Paris, le 6 février 1934. On compte entre 30 000 et 50 000 manifestants qui convergent vers le centre du pouvoir : le Palais-Bourbon. Bloqués par les forces de l’ordre, la tension monte rapidement et des échauffourées s’engagent. Les plus radicaux de toutes les ligues en présence se jettent sur une police qui incarne le pouvoir étatique. La situation dégénère et des coups de feu retentissent. Bilan : 16 morts (dont 15 manifestants) et 2 000 blessés. Au matin du 7 février, la République a tenu bon mais le gouvernement a du sang sur les mains et doit démissionner. Le régime républicain était-il en danger ? Non. Alors qu’ils en avaient l’occasion rêvée, les Croix-de-Feu se refusent au coup d’État. Les royalistes de l’Action française font de même pour, comme mentionner plus haut, éviter la guerre civile. En vérité, jamais l’Assemblée nationale ne fut menacée par la foule et le 6 février 1934 ne sera qu’une énième répression civile à une époque où les canons à eau et autres CRS n’existaient pas.

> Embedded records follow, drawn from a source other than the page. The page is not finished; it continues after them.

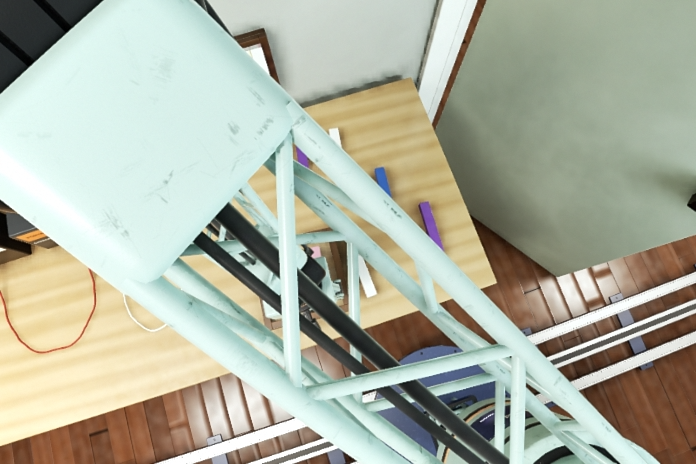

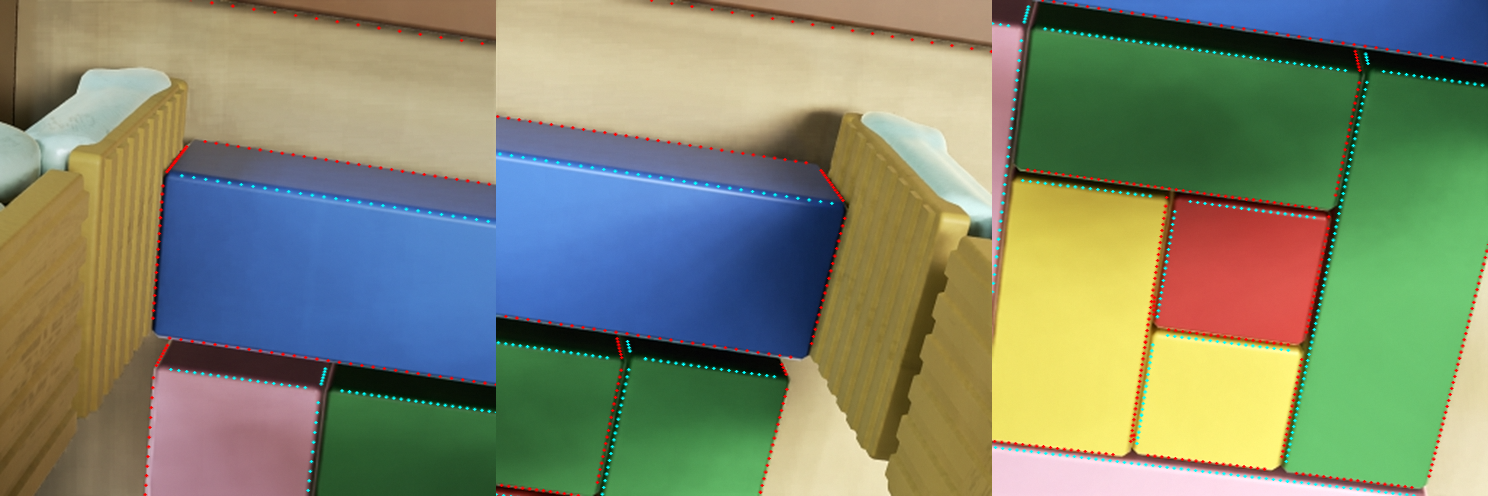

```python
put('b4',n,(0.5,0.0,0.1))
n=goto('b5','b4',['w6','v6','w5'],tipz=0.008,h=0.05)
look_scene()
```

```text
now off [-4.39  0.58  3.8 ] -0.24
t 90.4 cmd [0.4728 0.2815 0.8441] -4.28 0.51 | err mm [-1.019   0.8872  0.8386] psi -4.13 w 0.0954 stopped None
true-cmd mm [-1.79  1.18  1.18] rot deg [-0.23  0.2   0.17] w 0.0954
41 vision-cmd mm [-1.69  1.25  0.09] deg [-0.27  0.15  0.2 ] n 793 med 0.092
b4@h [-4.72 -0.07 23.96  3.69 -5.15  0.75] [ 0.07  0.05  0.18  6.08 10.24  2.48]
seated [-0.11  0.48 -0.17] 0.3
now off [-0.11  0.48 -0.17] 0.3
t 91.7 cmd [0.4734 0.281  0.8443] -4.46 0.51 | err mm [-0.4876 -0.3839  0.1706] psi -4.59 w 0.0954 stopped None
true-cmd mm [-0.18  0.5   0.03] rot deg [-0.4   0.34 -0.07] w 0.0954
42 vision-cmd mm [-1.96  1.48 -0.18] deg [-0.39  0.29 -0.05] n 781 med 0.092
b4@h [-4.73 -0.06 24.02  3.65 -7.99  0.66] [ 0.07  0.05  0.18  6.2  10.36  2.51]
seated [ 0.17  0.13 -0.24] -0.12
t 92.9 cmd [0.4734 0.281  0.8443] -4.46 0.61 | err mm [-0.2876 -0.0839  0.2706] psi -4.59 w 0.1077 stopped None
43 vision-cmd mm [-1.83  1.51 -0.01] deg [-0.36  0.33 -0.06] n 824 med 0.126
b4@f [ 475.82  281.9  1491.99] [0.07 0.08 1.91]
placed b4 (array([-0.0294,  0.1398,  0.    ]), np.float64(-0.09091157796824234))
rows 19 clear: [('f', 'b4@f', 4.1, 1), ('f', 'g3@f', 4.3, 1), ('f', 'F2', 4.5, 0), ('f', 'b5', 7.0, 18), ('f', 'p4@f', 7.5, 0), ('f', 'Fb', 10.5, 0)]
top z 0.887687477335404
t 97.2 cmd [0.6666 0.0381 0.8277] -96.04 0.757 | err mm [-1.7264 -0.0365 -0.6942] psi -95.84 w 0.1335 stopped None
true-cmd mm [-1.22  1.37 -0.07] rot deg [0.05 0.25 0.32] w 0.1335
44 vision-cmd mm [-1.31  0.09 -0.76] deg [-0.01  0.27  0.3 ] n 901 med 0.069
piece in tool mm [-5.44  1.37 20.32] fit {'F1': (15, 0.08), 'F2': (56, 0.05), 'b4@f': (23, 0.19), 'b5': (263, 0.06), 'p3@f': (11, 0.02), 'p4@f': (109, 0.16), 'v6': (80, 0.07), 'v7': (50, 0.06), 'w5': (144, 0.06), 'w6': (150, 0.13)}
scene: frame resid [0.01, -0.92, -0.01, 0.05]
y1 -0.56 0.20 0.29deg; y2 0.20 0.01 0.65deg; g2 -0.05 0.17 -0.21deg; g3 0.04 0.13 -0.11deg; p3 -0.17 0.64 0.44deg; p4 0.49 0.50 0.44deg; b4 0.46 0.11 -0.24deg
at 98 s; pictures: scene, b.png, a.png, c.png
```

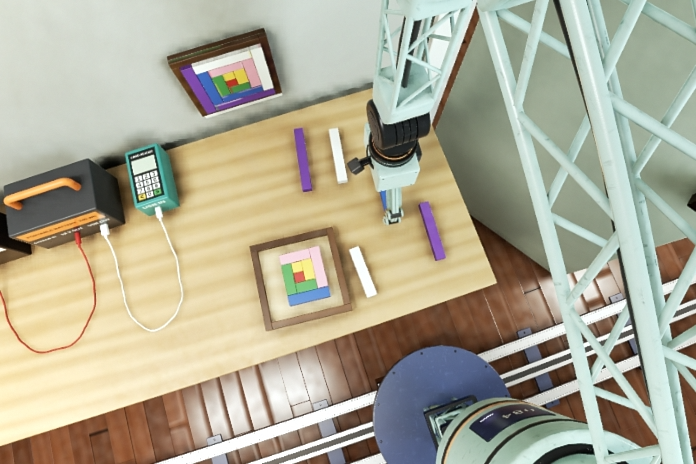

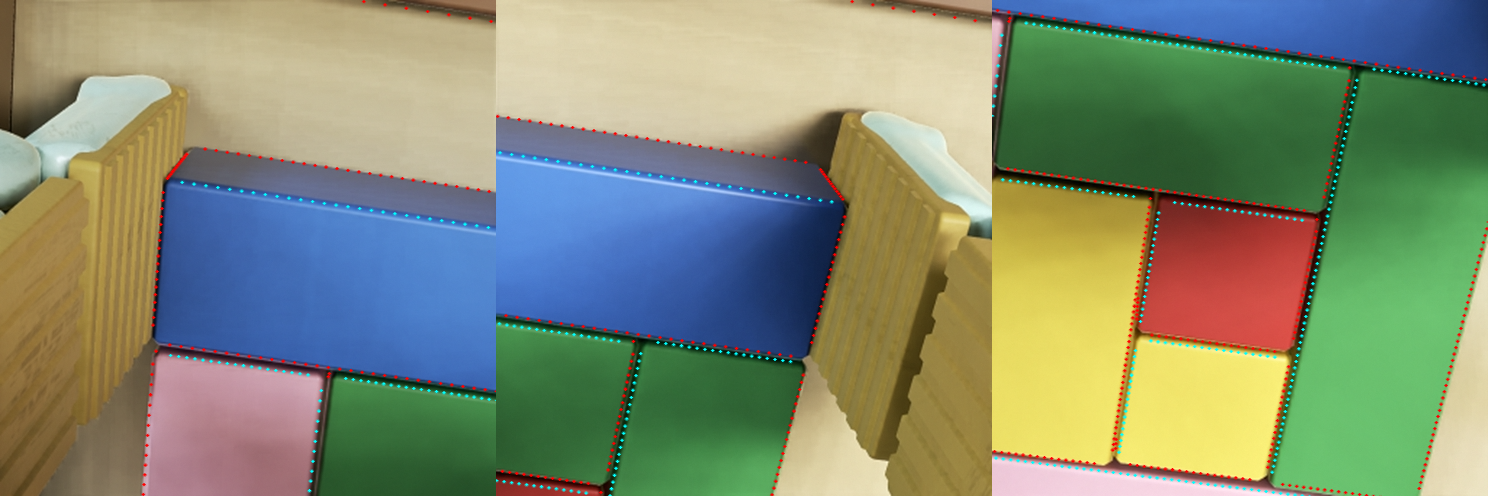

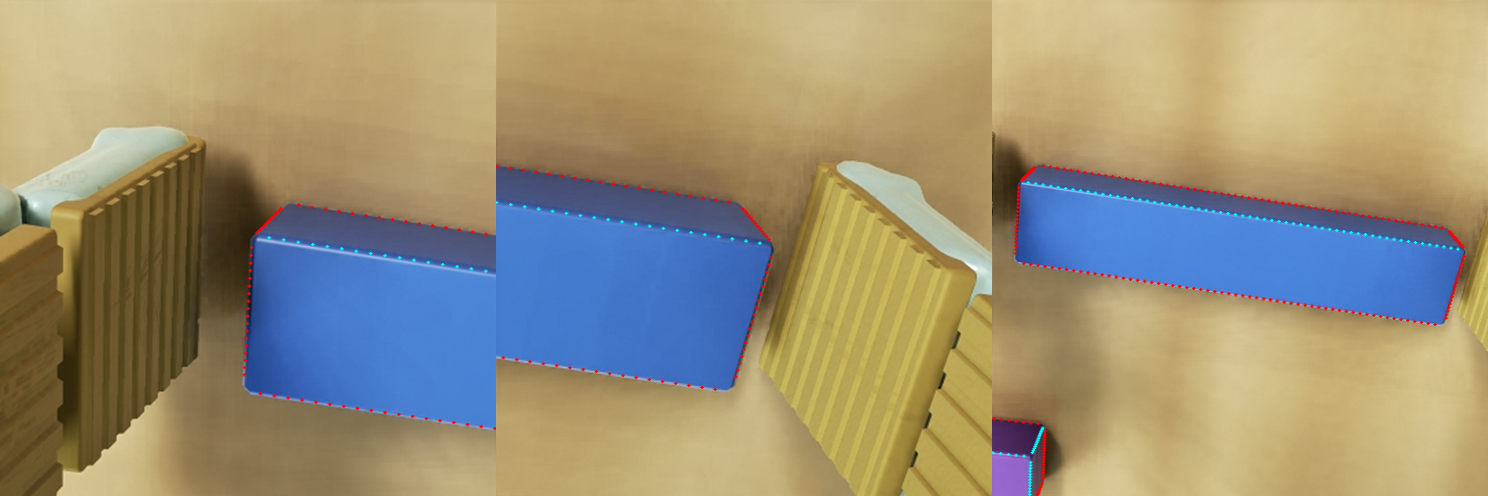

Il n’en fallut pas moins pour que la Gauche ne prenne peur d’un « péril » imaginaire. Point de révolutionnaires ou de fascistes, mais des Français ayant donné leurs vies pour un régime qui les laissa tomber pour des prétextes économiques. Quoiqu’il en soit, le choc est immédiat. Daladier, couvert de sang, démissionne : il ne reviendra au pouvoir qu’en 1938. Un nouveau gouvernement est formé avec l’ancien président de la République Gaston Doumergue à sa tête. On y retrouve également Tardieu à qui est confié la tâche de réformer les institutions.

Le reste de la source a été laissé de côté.